Your credit report is information regarding your borrowing and repayment history using information from your creditors and public records such as court documents. Credit bureaus do not approve or reject you as a credit risk.
The law guarantees you access to your own credit report and the basic information that is sent to creditors. The credit bureaus must disclose: 1) All information (except for medical information) on file at the time of your request 2) The sources of the information on file 3) The name of anyone who received your credit report for employment purposes within the past two years, and 4) The name of anyone receiving your credit report for any other purpose within the prior six months.
How to Get a Free Credit Report
The credit report is free if you have been refused credit, employment, or insurance within 30 days – based on a credit report from the credit bureau from which you now seek a report. In practice, the bureaus usually honor a request for a free report anytime within 60 days after credit is refused. However, credit bureaus that did not issue a report that was the basis for the denial can still charge you a credit report fee.
You are also entitled to a free report once a year if you certify that any of the following are true:
- unemployed and seeking employment
- receiving public welfare assistance
- a victim of fraud and your file may contain inaccuracies
If you do not fall into any category allowing you to get a free report, the fees vary between bureaus and even different regional offices of the same agency.

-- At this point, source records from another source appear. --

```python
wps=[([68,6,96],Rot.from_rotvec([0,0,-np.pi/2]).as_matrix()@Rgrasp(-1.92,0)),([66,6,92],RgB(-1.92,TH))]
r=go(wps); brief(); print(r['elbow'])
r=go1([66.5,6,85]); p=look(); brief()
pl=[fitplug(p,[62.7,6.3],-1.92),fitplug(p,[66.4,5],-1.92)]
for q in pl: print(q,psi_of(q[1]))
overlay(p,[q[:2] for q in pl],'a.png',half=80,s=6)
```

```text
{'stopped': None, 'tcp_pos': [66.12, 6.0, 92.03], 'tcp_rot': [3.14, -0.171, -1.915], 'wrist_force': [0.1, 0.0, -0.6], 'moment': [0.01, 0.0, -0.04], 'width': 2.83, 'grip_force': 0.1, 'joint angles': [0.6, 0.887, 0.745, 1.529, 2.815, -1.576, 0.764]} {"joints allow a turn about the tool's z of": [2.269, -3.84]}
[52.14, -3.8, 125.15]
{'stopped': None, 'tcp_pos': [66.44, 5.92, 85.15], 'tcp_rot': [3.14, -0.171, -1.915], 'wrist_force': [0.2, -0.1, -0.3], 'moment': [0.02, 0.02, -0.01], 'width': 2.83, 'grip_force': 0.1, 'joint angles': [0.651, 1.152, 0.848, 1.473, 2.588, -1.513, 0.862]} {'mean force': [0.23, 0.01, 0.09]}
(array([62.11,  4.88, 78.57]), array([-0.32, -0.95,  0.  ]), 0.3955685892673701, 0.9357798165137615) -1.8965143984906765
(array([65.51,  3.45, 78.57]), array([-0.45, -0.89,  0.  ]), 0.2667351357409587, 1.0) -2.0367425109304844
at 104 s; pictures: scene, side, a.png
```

Therefore, you should check with the credit bureau before you formally request your credit report. Generally, the fees are under $10.
It is not difficult to contact the credit bureaus to obtain your credit report. You will know whom to contact if you have been denied credit, because the creditor must then send you a letter explaining why you were denied credit and the name of the credit bureau to request a credit bureau report.
To request a credit bureau report, you may call or write directly to the agency. You should state:
- Your full name. State any aliases or maiden name. Also include your middle initial, and generational indicators: Jr., Sr., II, or III.
- Current address and former addresses for the last 5 years. If you have moved in the last 6 months, provide proof of address from a utility bill or phone bill. The credit bureau may not have your current address on file as yet.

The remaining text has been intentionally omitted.